"This book is not a how-to guide… but if it were, it would be incredibly effective."
Ever notice how some things are just… easier to take? From hotel robes to workplace pens, office biscuits to wine glasses at art galleries, the modern world is cluttered with small, unattended, unguarded treasures.
In this irreverent yet strangely enlightening guide, our anonymous author—a veteran of both pocketed goods and philosophical debates—walks readers through the ethics, psychology, and unexpected artistry of everyday appropriation. But beyond the cheeky laughs and “how-not-to-get-caught” wisdom, the book asks a deeper, more provocative question: what actually is theft?
Amongst the areas explored are:
Low-Risk Larceny
A categorized list of “unmissed” items—from café teaspoons to lost-and-found sunglasses. If no one claims it… does it still count?
The Hospitality Heist
Why hotels are treasure troves for everything from mini shampoos to entire throw pillows. (Bonus: a ranking of which chain hotels are the most “souvenir-friendly.”)
Return Policy Piracy
How major retailers accidentally incentivize you to “borrow” household items and then return them 29 days later—plus a guide to navigating the fine print.
The Free Sample Economy
From skincare counters to food courts, discover how to live like royalty on a buffet of samples, tasters, testers, and trial-sized indulgences.
Libraries, Loopholes & Lost Property
A brief history of overdue books that were never coming back, and the strange places where "forgotten" items become free for the taking.
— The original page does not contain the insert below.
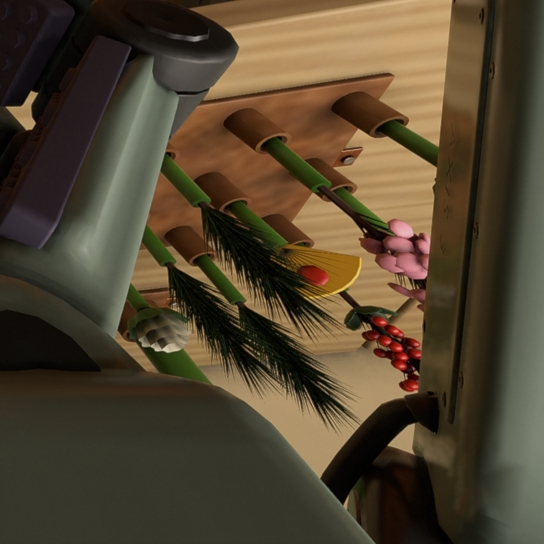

Robin Hood or Retail Menace?
A playful but pointed look at the idea of stealing from the rich to give to the slightly less rich. Does corporate theft even count as theft when profits come from exploited labor and underpaid workers?
Redefining Theft: Marx, Markets & Moral Panic
Here the gloves come off. Referencing the famous anarchist slogan “All Property is Theft” and Marxist critiques of capital, this chapter questions why the state polices shoplifting with such fervor, while wage theft, gentrification, and tax avoidance get a corporate shrug. Who’s really robbing whom?
Workplace Wonders
Ever brought your own pens to work and left with fewer than you started? This chapter will make you feel better about it.
Gray Zones & Glorious Excuses
Charging your phone in a store. Taking extra napkins. Leaving with the office stapler on your last day. If morality is a spectrum, this is the warm, cozy middle.
A Kleptomaniac’s Guide to Easy Things to Steal is a mischievous manual for modern mischief—but also a smart, subversive invitation to rethink what “stealing” really means in a world where value is unevenly distributed and ownership is often just power by another name.
There is no price printed on this book.
If that bothers you, you probably shouldn’t be reading it.
If it delights you—well, you know what to do.